With reference to the specific points that you mention, I would like to clarify some issues:
• It is not accurate to state that the informal economy does not pay VAT. The largest part of informal entrepreneurs pay it when purchasing products. For VAT on sales, since the IE is composed of non-recognized enterprises, these cannot discount taxes as many formal enterprises do in Chile. This means that there is substantially a lower “competitive advantage” on tax VAT evasion.
• At the moment of data collection, the category of independent workers has voluntary contributions to the health and pension schemes. Thus, formal enterprises were also avoiding these social contribution payments.
• It is not accurate to state that informal entrepreneurs save on income taxes, and in particular not a 35%. My data collection shows that 95% of them are within an income bracket that in Chile would not pay taxes. It is true that the other small part, 5%, avoid income taxes, but they would not be imposed a 35%.
• There is a difference between the informal economy and the criminal economy. As Portes et al. (1989) clearly point, criminal economy refers to selling or producing illegal products (e.g. stolen goods, drugs, etc.), while the informal economy refers to legal products (e.g. fruits, toys, clothes, etc.) traded by illegal means (without legal permit). In this article, I refer to the latter.
• My research in Chile shows that accessing the informal economy is more a surviving strategy or precarious entrepreneurship motivation rather than a rational way of avoiding taxes. Informality has also several costs, including decommissions, no or reduced access to credits or at high interest rates and, most of the time, exclusion from government schemes to support enterprises development. This explains why many informal enterprises would like to become formal and why bringing informal enterprises closer to the rule of law with carrots rather than sticks seems to work.
What Pablo is not saying is those same entrepreneurs obtain thier benefit evading taxes and social security benefits, health Insurance of their own and their employees. Their competitive Advantage is based on evasion.
1. The do not pay 19% VAT Tax.
2. They hire without paying pension benefits, Health Insurance nor unemployment insurance saving 33% (25% grossed up) cost for them but creating additional burden to the State.

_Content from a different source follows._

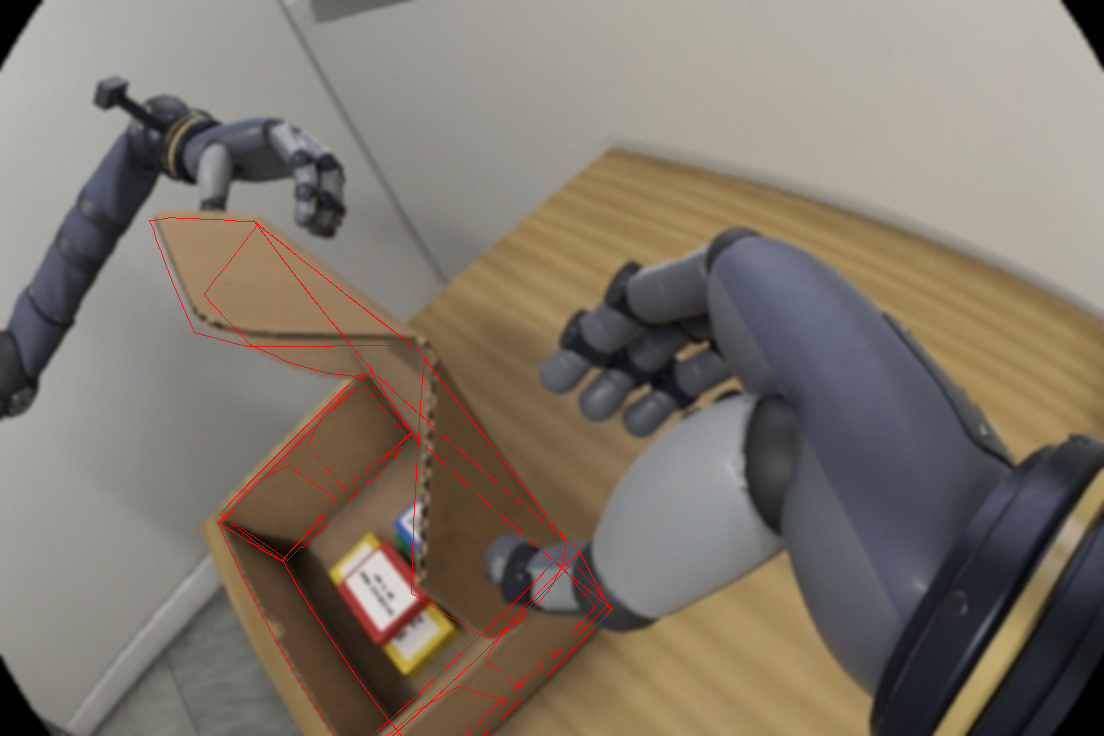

3. Many times they earn considerable amount of money but they qualify to Government benefits they would not qualify if their Income would be reported adequately.
4. They save up to 35% in Income taxes of their own and their employees.
5. Many times they sell stolen products that require no formal receipts
For example an informal entrepreneur that employs 2 persons in addition to himself at a cost of $100 and sells services for $160. Makes a profit of $60. The formal entrepreneur receives 134 (less VAT) and has to pay $33 in pension and health benefits to its workers (assuming they pay no taxes), making $1 profit.
All the “competitive advantage” is based on evading taxes, health benefits and pension. For that reason many people march on the streets for low pensions and bad government health plans. Obviously They do not want to return to formal work because they earn much more this way and because the Chilean government has relaxed its enforcement of informality.